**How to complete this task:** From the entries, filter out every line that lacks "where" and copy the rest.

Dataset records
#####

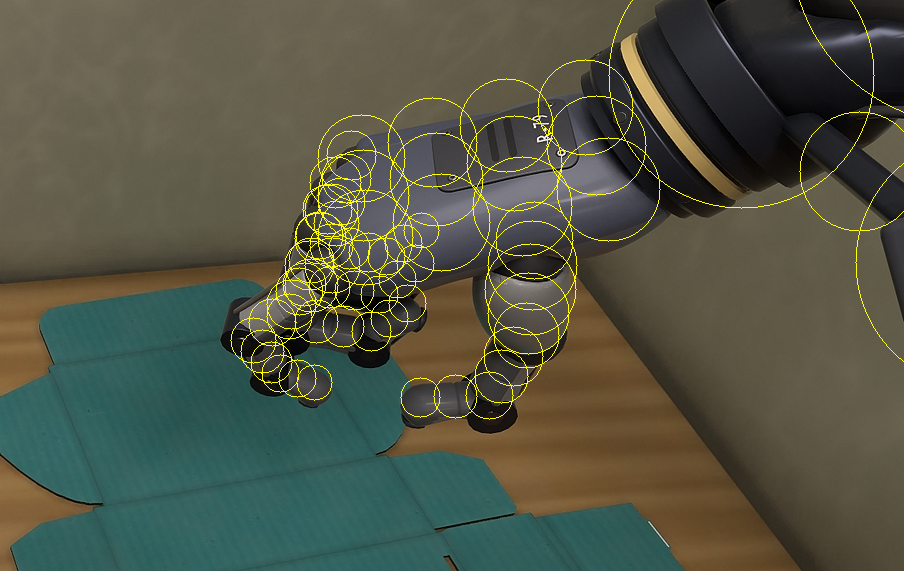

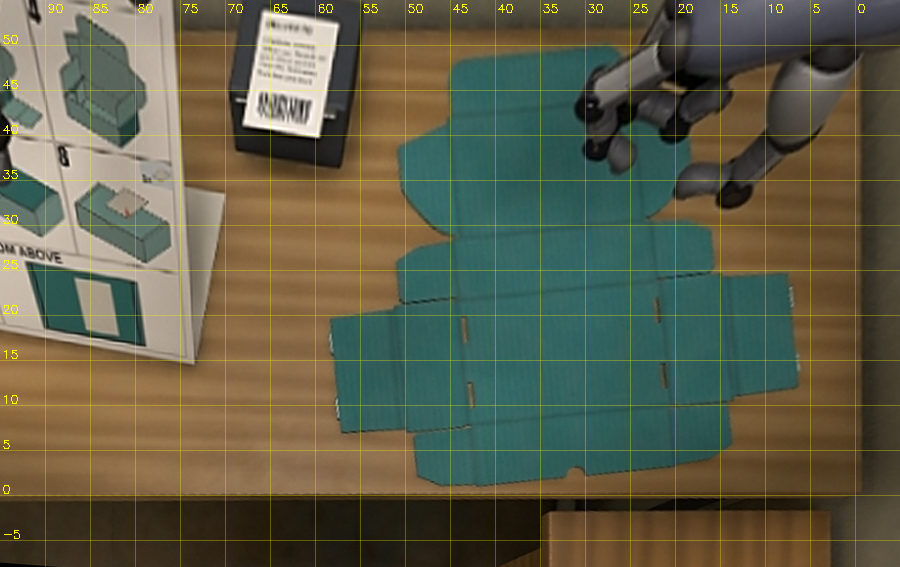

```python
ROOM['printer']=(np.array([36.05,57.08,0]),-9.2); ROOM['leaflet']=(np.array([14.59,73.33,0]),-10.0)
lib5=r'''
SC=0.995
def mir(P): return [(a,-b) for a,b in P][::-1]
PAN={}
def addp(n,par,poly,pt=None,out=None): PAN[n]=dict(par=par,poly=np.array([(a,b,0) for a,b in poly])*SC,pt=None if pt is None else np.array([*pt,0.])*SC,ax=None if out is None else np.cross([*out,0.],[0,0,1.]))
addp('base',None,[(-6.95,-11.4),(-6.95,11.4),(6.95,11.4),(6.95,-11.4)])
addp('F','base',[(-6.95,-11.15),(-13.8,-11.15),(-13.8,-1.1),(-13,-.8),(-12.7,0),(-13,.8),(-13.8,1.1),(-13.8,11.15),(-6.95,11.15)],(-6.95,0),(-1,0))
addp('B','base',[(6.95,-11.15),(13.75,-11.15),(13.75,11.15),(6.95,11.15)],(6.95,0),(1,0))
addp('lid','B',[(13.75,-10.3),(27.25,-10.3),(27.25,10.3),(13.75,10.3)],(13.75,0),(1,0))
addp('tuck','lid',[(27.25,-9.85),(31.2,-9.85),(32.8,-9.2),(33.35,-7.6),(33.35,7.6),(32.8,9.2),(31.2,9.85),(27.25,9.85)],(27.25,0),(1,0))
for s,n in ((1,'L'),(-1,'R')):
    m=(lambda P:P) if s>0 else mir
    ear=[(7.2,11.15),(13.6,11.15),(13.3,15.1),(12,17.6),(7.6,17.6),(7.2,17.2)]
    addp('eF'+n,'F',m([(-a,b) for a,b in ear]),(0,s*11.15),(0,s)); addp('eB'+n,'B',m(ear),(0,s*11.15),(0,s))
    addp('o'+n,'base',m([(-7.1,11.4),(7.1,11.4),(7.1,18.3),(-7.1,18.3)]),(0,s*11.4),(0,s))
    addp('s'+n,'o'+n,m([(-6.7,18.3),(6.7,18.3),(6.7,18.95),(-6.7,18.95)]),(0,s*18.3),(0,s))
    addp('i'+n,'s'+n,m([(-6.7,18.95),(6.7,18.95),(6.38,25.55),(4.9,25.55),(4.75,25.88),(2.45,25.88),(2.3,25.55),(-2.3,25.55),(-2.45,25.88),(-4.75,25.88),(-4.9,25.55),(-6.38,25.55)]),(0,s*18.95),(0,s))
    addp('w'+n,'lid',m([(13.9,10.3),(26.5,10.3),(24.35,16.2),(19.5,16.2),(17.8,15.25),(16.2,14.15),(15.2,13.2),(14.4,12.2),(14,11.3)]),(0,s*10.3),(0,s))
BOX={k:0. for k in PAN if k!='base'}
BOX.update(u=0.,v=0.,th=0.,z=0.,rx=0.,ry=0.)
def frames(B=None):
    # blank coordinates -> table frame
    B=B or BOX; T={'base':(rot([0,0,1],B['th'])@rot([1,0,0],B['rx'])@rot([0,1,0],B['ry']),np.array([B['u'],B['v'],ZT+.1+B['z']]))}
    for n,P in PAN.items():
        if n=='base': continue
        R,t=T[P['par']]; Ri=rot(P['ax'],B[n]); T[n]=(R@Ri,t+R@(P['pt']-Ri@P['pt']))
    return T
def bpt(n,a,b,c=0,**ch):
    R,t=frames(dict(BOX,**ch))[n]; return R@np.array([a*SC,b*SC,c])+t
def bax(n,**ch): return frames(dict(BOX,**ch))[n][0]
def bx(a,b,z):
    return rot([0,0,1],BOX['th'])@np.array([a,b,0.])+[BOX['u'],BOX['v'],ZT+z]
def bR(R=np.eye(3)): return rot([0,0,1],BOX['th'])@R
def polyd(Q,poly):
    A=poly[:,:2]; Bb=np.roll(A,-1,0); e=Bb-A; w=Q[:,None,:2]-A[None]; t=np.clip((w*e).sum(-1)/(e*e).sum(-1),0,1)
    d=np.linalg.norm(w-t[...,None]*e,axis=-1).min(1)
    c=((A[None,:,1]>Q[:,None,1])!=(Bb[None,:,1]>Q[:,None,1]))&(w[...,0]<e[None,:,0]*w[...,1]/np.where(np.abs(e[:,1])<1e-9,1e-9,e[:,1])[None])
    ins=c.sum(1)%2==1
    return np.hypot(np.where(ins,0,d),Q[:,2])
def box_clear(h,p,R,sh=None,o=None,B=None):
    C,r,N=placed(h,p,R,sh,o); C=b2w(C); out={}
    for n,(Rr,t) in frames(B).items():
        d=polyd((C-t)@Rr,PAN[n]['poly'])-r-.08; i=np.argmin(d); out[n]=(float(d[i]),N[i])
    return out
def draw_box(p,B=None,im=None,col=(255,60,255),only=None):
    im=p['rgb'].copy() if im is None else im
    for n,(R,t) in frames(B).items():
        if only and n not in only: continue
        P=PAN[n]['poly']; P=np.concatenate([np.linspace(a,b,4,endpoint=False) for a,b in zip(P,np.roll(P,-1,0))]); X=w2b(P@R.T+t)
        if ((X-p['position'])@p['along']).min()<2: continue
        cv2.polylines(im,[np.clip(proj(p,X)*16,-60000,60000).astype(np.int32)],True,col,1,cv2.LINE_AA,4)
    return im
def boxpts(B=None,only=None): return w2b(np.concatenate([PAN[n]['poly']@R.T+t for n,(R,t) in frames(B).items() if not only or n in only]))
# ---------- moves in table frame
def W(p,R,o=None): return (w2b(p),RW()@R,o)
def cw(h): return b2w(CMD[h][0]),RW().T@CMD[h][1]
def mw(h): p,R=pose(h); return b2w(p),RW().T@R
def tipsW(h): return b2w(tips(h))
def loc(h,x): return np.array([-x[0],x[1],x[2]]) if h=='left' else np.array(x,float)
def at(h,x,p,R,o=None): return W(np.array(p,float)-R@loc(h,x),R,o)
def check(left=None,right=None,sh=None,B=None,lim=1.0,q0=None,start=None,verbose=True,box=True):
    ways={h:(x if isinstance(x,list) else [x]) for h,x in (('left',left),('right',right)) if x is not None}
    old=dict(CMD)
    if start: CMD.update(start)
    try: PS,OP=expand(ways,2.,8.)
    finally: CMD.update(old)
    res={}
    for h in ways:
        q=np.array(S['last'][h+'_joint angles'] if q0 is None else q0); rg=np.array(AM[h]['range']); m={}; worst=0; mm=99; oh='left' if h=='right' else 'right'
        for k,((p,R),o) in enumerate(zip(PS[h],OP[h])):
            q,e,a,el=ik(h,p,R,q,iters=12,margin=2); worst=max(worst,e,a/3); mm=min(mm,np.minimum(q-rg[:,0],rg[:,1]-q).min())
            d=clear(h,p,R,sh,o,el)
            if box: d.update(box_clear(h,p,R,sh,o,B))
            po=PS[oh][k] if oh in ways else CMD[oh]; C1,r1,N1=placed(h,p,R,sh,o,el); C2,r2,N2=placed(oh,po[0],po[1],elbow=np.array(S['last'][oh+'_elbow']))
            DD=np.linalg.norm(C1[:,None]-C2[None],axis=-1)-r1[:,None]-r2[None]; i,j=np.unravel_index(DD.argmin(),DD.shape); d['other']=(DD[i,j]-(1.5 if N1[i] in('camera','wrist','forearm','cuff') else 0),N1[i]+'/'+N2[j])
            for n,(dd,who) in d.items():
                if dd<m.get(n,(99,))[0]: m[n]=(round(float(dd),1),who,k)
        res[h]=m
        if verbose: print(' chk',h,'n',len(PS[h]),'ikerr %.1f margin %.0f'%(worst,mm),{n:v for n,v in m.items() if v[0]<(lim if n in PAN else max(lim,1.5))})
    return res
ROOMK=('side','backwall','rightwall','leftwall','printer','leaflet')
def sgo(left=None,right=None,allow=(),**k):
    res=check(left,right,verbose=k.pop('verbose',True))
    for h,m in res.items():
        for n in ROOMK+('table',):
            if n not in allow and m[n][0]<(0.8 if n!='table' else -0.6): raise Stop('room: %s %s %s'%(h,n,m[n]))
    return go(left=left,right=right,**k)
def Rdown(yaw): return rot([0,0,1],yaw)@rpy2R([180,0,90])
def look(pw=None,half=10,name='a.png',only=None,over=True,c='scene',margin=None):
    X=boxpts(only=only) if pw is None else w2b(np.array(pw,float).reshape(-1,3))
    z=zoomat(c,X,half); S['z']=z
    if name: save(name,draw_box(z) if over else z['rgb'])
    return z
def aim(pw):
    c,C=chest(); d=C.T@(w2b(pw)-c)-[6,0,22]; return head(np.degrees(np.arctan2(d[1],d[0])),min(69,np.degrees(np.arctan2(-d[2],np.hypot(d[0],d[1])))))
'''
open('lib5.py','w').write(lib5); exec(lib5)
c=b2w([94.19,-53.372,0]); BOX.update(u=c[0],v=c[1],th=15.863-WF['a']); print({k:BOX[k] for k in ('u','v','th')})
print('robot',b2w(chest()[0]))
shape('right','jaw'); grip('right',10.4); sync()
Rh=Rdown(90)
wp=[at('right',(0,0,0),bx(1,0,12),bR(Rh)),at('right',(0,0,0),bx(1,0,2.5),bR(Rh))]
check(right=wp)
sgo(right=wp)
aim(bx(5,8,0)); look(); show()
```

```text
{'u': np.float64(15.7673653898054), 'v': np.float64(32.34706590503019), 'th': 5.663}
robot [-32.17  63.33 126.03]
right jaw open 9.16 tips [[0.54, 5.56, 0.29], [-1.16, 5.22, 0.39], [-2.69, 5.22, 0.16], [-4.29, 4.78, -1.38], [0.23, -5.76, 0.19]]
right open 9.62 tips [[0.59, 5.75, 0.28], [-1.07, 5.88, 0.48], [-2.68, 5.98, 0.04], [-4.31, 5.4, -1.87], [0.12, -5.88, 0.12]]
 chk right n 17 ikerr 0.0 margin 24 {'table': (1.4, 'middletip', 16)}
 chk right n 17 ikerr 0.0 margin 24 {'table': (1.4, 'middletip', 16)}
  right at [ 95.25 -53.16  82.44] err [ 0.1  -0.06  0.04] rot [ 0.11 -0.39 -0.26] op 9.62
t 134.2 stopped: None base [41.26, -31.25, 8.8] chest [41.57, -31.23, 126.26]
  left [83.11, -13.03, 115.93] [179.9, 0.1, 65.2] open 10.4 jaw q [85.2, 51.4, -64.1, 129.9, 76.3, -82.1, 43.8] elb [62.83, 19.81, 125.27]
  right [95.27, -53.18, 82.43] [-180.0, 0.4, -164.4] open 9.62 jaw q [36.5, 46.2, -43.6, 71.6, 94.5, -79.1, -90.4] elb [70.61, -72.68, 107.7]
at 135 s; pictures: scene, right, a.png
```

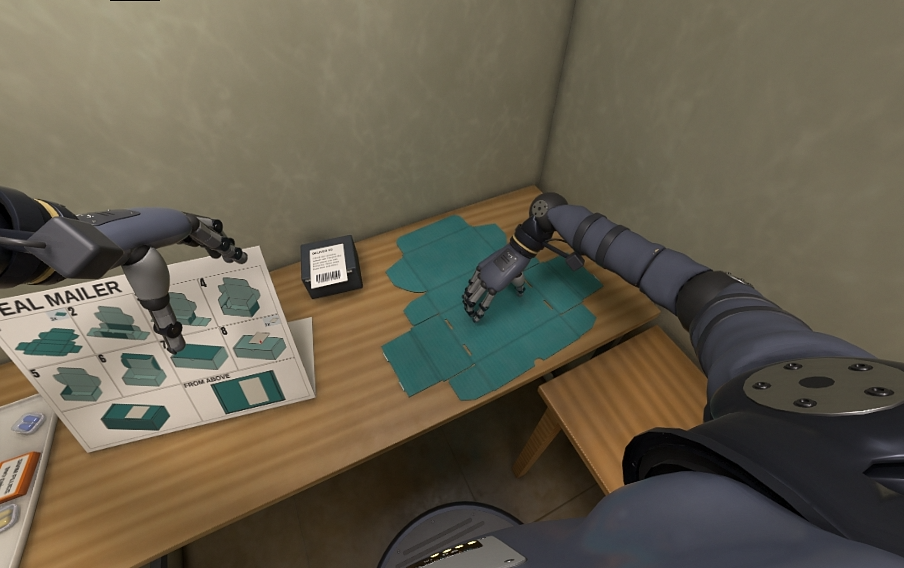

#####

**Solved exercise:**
    c=((A[None,:,1]>Q[:,None,1])!=(Bb[None,:,1]>Q[:,None,1]))&(w[...,0]<e[None,:,0]*w[...,1]/np.where(np.abs(e[:,1])<1e-9,1e-9,e[:,1])[None])
    return np.hypot(np.where(ins,0,d),Q[:,2])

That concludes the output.